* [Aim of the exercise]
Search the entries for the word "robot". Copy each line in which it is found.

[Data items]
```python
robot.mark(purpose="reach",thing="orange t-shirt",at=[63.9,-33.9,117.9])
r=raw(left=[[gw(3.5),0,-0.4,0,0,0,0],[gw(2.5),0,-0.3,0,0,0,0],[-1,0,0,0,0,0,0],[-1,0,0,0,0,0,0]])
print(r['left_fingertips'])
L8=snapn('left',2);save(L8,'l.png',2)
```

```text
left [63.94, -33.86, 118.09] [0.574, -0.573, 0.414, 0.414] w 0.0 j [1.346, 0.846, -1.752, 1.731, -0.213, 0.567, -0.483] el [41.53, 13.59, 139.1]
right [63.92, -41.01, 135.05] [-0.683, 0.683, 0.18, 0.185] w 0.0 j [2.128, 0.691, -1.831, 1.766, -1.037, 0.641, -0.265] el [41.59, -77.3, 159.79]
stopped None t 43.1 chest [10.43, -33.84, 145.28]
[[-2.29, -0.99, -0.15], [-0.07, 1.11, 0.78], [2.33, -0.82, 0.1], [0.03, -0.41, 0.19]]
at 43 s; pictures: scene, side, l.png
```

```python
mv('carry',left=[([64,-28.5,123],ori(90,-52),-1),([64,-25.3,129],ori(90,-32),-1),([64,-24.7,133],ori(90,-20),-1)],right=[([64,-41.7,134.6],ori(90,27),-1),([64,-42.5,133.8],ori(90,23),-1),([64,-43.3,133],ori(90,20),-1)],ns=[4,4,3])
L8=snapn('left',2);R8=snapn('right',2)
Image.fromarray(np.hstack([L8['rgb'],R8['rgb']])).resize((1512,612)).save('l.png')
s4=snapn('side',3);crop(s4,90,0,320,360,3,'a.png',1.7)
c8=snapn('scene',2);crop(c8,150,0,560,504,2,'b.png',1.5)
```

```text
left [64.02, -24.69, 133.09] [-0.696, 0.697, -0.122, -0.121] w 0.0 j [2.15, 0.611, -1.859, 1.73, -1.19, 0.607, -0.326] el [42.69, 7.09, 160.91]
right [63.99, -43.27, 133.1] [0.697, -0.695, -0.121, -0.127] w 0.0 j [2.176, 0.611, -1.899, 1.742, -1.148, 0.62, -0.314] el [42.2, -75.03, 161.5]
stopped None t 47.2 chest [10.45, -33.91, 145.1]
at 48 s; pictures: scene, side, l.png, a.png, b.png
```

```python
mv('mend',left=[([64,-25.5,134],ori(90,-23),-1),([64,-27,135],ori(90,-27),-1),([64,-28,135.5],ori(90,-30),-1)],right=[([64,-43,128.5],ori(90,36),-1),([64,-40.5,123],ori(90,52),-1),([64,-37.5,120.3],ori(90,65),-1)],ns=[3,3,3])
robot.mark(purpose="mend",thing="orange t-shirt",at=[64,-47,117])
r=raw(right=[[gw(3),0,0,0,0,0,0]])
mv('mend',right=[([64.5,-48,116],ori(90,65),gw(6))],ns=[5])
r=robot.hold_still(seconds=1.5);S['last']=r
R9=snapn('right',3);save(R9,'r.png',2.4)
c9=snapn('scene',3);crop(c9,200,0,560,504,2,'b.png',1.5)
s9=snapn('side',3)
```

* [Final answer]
robot.mark(purpose="reach",thing="orange t-shirt",at=[63.9,-33.9,117.9])
robot.mark(purpose="mend",thing="orange t-shirt",at=[64,-47,117])
r=robot.hold_still(seconds=1.5);S['last']=r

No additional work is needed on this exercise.